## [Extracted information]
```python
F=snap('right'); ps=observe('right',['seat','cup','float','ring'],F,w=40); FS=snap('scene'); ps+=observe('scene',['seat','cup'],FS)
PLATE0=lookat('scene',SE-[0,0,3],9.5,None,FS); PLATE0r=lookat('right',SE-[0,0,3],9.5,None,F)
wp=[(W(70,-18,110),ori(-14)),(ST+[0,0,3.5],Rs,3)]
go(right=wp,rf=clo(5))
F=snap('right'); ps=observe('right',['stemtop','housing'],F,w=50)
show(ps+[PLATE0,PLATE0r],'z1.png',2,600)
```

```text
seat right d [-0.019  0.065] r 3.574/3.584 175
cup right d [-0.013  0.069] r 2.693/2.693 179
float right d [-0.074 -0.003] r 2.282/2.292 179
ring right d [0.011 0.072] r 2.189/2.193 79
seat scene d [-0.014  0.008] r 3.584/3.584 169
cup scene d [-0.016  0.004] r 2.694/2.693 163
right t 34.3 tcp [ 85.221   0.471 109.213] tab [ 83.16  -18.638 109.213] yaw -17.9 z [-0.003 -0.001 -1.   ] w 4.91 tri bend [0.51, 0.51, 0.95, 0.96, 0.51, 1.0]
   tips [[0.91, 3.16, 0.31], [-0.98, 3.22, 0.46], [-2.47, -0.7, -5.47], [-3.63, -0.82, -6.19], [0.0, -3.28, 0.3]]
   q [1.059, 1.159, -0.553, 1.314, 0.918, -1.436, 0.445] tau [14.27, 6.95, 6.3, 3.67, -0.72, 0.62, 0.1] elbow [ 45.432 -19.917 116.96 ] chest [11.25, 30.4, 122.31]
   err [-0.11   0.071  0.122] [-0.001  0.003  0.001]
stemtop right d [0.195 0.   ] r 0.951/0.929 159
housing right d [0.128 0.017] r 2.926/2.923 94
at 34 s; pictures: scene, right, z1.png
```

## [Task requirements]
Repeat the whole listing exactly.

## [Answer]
```python
F=snap('right'); ps=observe('right',['seat','cup','float','ring'],F,w=40); FS=snap('scene'); ps+=observe('scene',['seat','cup'],FS)
PLATE0=lookat('scene',SE-[0,0,3],9.5,None,FS); PLATE0r=lookat('right',SE-[0,0,3],9.5,None,F)
wp=[(W(70,-18,110),ori(-14)),(ST+[0,0,3.5],Rs,3)]
go(right=wp,rf=clo(5))
F=snap('right'); ps=observe('right',['stemtop','housing'],F,w=50)
show(ps+[PLATE0,PLATE0r],'z1.png',2,600)
```

```text
seat right d [-0.019  0.065] r 3.574/3.584 175
cup right d [-0.013  0.069] r 2.693/2.693 179
float right d [-0.074 -0.003] r 2.282/2.292 179
ring right d [0.011 0.072] r 2.189/2.193 79
seat scene d [-0.014  0.008] r 3.584/3.584 169
cup scene d [-0.016  0.004] r 2.694/2.693 163
right t 34.3 tcp [ 85.221   0.471 109.213] tab [ 83.16  -18.638 109.213] yaw -17.9 z [-0.003 -0.001 -1.   ] w 4.91 tri bend [0.51, 0.51, 0.95, 0.96, 0.51, 1.0]
   tips [[0.91, 3.16, 0.31], [-0.98, 3.22, 0.46], [-2.47, -0.7, -5.47], [-3.63, -0.82, -6.19], [0.0, -3.28, 0.3]]
   q [1.059, 1.159, -0.553, 1.314, 0.918, -1.436, 0.445] tau [14.27, 6.95, 6.3, 3.67, -0.72, 0.62, 0.1] elbow [ 45.432 -19.917 116.96 ] chest [11.25, 30.4, 122.31]
   err [-0.11   0.071  0.122] [-0.001  0.003  0.001]
stemtop right d [0.195 0.   ] r 0.951/0.929 159
housing right d [0.128 0.017] r 2.926/2.923 94
at 34 s; pictures: scene, right, z1.png
```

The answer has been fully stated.